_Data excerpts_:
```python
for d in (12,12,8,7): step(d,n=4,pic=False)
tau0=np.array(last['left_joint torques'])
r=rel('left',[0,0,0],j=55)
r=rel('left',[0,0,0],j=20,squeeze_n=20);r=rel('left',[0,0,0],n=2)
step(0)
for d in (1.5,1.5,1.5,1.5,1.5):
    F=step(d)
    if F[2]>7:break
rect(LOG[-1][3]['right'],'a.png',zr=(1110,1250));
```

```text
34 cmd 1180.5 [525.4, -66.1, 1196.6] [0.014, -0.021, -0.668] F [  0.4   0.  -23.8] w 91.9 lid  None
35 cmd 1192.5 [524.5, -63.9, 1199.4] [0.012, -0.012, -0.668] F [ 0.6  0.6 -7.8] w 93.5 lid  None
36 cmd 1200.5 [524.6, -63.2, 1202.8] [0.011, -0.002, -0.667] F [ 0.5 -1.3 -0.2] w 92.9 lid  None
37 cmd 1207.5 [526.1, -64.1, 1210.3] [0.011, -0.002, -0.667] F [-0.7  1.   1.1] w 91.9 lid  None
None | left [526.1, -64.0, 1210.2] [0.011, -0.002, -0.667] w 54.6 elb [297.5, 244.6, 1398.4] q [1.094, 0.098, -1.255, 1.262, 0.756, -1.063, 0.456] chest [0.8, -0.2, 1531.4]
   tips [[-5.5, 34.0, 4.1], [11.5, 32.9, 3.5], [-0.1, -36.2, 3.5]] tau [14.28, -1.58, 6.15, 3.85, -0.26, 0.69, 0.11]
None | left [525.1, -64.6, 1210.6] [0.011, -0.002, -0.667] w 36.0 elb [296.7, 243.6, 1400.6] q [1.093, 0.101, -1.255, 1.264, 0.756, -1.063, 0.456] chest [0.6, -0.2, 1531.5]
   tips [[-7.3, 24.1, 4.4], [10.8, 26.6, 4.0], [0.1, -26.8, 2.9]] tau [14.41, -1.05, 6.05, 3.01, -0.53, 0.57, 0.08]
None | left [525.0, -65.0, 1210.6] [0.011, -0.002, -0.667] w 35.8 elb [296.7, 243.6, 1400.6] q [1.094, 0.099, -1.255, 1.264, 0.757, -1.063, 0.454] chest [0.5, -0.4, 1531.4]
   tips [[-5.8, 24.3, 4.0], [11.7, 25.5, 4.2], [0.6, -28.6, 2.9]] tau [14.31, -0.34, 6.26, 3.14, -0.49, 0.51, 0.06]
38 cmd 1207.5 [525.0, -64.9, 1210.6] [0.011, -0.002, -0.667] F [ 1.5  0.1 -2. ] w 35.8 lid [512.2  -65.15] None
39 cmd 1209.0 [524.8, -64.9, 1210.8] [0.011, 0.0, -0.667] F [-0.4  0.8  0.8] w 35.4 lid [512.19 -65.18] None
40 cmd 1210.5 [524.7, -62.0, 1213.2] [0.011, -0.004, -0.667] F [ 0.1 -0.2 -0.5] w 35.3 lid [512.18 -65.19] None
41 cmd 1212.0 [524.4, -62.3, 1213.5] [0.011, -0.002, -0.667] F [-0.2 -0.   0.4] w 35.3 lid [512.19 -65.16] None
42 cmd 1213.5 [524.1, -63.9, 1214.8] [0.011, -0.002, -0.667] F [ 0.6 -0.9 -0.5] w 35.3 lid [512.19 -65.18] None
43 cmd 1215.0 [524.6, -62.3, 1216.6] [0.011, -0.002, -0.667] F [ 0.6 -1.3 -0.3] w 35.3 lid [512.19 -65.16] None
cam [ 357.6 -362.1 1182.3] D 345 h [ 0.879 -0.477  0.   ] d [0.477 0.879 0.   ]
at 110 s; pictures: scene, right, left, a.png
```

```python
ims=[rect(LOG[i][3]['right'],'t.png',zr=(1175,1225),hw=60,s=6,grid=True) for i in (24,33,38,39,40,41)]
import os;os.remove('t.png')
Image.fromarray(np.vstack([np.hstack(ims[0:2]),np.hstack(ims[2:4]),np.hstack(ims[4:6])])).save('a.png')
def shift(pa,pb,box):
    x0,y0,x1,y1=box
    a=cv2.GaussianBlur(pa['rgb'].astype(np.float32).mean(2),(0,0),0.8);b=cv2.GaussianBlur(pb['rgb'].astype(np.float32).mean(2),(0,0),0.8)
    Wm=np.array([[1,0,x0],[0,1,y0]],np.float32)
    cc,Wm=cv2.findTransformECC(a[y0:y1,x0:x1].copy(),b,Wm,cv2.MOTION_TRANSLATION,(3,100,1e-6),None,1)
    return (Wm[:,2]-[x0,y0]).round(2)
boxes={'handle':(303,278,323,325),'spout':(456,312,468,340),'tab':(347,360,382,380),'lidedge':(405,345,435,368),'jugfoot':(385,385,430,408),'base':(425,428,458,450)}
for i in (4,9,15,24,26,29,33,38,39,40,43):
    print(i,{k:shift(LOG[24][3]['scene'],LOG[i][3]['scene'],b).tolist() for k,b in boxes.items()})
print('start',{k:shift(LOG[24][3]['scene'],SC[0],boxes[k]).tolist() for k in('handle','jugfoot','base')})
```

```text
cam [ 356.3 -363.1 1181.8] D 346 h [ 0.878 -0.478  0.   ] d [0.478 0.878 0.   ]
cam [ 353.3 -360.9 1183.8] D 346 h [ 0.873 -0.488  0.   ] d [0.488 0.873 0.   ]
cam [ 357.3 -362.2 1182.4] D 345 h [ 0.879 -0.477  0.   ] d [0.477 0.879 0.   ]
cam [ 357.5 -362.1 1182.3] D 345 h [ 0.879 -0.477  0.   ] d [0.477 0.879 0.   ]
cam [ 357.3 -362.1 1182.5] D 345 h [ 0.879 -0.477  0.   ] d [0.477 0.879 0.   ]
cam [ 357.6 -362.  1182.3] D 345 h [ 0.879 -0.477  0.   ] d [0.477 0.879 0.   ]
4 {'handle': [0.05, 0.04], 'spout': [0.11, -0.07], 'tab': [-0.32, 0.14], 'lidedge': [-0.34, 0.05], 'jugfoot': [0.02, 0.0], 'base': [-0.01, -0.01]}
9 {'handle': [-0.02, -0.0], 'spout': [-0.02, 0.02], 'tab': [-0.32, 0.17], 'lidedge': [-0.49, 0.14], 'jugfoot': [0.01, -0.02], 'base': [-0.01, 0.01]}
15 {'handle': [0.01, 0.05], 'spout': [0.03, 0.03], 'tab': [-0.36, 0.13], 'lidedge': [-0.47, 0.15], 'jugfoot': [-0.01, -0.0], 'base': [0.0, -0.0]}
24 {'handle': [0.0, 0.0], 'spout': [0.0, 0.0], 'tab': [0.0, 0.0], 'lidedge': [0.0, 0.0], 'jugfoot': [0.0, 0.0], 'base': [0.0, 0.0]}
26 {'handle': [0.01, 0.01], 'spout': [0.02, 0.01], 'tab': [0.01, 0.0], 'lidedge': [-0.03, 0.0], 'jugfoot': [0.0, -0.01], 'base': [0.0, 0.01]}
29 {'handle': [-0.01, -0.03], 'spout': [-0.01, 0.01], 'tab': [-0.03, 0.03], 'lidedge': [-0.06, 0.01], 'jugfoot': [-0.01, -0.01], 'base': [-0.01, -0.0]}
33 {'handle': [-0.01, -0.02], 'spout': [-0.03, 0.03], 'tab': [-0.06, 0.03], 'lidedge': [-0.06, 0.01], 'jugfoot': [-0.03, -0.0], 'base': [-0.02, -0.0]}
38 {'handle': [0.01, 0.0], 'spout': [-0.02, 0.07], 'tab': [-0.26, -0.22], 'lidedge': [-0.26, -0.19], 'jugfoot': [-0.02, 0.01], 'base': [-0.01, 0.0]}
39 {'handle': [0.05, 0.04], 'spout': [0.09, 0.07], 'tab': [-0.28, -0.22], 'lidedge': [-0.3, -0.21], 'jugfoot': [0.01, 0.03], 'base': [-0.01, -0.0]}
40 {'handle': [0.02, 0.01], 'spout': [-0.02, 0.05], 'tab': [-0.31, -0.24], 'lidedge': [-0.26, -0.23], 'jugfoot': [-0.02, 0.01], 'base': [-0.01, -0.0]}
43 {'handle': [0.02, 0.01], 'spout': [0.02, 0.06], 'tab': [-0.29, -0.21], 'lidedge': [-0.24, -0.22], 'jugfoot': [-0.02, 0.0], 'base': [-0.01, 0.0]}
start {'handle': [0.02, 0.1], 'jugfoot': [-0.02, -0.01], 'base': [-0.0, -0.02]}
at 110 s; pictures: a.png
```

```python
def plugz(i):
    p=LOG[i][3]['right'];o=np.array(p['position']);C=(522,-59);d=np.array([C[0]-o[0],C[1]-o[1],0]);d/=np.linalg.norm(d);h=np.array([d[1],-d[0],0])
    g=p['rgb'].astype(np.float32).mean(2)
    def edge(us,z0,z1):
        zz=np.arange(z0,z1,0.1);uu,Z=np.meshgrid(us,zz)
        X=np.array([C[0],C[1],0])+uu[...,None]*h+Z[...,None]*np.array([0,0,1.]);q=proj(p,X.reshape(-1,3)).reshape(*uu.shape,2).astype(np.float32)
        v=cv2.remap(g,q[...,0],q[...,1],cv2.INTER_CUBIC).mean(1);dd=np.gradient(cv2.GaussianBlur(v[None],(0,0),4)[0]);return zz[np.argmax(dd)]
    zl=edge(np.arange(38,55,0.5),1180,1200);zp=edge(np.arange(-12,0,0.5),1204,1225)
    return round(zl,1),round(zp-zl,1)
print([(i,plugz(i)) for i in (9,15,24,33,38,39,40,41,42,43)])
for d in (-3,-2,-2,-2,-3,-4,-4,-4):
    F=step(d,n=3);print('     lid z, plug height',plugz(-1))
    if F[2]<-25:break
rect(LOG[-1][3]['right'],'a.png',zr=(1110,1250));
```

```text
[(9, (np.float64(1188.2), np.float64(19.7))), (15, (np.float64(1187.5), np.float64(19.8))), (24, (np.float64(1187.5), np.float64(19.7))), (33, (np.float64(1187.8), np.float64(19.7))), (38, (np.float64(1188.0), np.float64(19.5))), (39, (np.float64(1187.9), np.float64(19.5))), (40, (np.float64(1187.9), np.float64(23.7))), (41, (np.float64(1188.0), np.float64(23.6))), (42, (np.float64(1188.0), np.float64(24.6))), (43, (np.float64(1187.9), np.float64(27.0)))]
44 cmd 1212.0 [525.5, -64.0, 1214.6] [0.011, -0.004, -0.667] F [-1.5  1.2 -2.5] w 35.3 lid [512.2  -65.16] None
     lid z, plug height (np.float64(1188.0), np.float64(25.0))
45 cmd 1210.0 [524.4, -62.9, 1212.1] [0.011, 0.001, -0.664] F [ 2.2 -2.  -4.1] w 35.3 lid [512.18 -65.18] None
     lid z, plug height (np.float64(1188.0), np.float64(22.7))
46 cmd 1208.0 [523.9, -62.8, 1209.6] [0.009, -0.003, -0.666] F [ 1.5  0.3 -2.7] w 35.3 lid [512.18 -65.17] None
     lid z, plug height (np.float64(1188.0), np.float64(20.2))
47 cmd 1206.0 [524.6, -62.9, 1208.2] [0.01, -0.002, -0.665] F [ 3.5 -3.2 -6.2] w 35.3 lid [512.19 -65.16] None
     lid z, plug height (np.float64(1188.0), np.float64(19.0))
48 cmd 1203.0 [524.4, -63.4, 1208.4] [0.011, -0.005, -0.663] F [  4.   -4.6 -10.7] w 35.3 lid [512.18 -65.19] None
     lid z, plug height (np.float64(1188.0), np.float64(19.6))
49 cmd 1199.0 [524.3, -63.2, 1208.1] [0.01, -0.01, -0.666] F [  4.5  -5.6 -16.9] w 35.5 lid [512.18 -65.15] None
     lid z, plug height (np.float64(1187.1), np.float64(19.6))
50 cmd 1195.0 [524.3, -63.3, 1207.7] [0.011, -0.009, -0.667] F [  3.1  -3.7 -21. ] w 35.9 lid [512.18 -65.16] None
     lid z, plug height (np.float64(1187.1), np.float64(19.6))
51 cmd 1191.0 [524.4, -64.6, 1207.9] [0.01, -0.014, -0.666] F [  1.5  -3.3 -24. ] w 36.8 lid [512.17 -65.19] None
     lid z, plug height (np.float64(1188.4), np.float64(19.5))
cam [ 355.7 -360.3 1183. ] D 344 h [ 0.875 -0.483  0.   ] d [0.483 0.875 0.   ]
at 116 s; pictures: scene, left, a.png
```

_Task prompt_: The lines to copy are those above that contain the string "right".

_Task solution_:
rect(LOG[-1][3]['right'],'a.png',zr=(1110,1250));
at 110 s; pictures: scene, right, left, a.png
ims=[rect(LOG[i][3]['right'],'t.png',zr=(1175,1225),hw=60,s=6,grid=True) for i in (24,33,38,39,40,41)]
    p=LOG[i][3]['right'];o=np.array(p['position']);C=(522,-59);d=np.array([C[0]-o[0],C[1]-o[1],0]);d/=np.linalg.norm(d);h=np.array([d[1],-d[0],0])
rect(LOG[-1][3]['right'],'a.png',zr=(1110,1250));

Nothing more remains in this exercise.